Yosep Ike Kabelen seorang tokoh adat dan mantan ketua lembaga pemangku adat (LPA) desa Lewokluok menjelaskan U’o Matan bisa dikatakan sebagai pemangku kepentingan atau pemimpin tertinggi para kepala suku asli asal Lewokluok.
U’o Matan terdiri dari suku Kabelen dan Lein. Merekalah suku–suku awal yang mendiami tanah Demon Pagong yang saat itu masih di desa Lewokuok saja.
Dalam buku lembaga adat Demon Pagong Lewokluok berdasarkan hasil musyawarah besar pertama masyarakat adat Demon Pagong tahun 2011 dikatakan pemegang kekuasaan tertinggi di dalam komunitas masyarakata adat Demon Pagong yang tidak tergantikan adalah Forum Masyarakat Adat Demon Pagong yang disingkat Demon Pagong.
Dalam pelaksanaan sehari–hari forum ini dimandatkan kepada dan dijalankan oleh U’o Matan dari suku Kabelen dan Lewolein (Lein). Saat ini U’o Matan dijabat bapak Yosep Sedu Kabelen dan bapak Leo Leki Lein.
U’o Matan melakukan pembagian kekuasaan dan wewenang kepada kepala suku sebagai perpanjangan tangan U’o Matan dalam memimpin masyarakat dimana dalam struktur masyarakat adat dikenal dengan istilah Lein–Werang. Tugas dan kewenangan yang diberikan meliputi Tuan Tana, Belo Howok, Guan Gahin, Mani Mo’e Koten Koten Kelen, Hurit Maran dan lainnya.
“Mengingat perkembangan jumlah penduduk dan ketersebaran wilayah ulayat, maka dalam musyawarah adat tersebut disepakai membentuk sebuah badan bernama Paku Lewo untuk mendampingi dan membantu U’o Matan dan bertanggung jawab kepada U’o Matan “ papar Yosep.
Angka Ganjil
Dalam kesempatan perundingan di tanggal 2 Juni 2015 tersebut U’o Matan bersepakat menentukan selang waktu 7 hari untuk penyelenggaraan ritual selanjutnya. Biasanya disepakati tenggat waktunya diambil di angka tengah. Misalnya suku Kabelen meminta jeda waktu 5 hari dan suku Lein mengajukan 9 hari, maka disepakati 7 hari.
Yoseph Homenara Lein ketua LPA Blepanawa memaparkan, selang waktu pelaksanaan ritual tahun ini yakni 7 hari yang ditentukan U’o Matan tidak bisa diganggu gugat dan wajib dilaksanakan.
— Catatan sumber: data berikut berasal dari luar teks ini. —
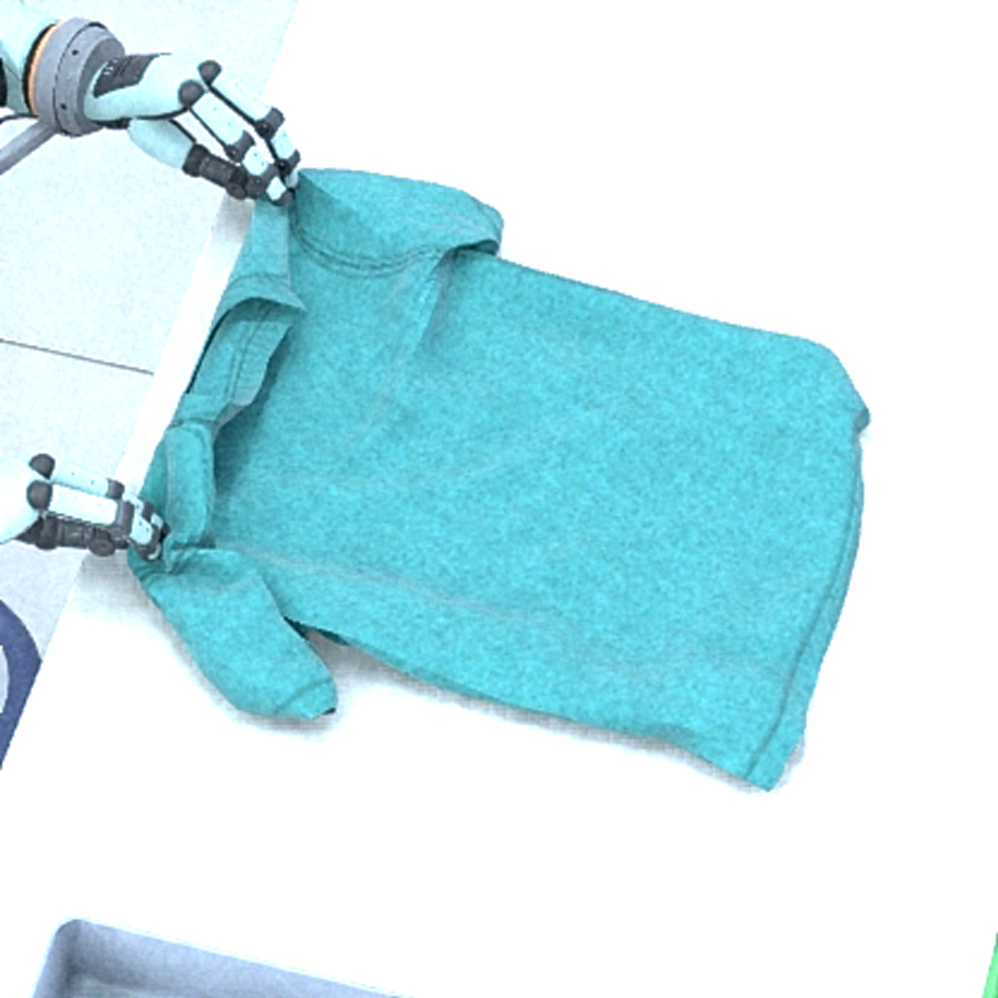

Hal ini menyebabkan pelaksanaan ritual Take Koke dilaksanakan tanggal 9 Juni sementara Tuhuk Klewo dilaksanakan tanggal 16 Juni 2015.
“Kalau perwakilan kedua suku sudah tentukan yang lain tidak boleh membatalkan sebab mereka merupakan pemimpin tertinggi,“ ungkapnya.
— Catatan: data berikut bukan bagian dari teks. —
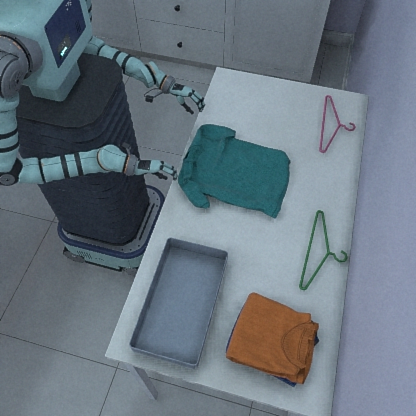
Apakah kesepakatan ini disampaiakn juga kepada Ema Bapa, semacam orang tua yang dalam hal ini dijabat suku Beriber, Yoseph mengatakan, memang dikonsultasikan dan disampaikan tetapi Ema Bapa menyepakati dan mengikuti apa yang diputuskan U’o Matan. Pemilihan angka ganjil untuk jeda waktu setiap tahapan ritual tambah Yoseph dilakukan sejak dahulu.
“Pokoknya angka ganjil, kalau tidak 5 hari, bisa 7 hari atau 9 hari. Tapi biasanya jaraknya 7 hari. Keputusan yang diambil U’o Matan juga sudah mempertimbangkan  dari banyak aspek tentunya,“ tutur Yoseph.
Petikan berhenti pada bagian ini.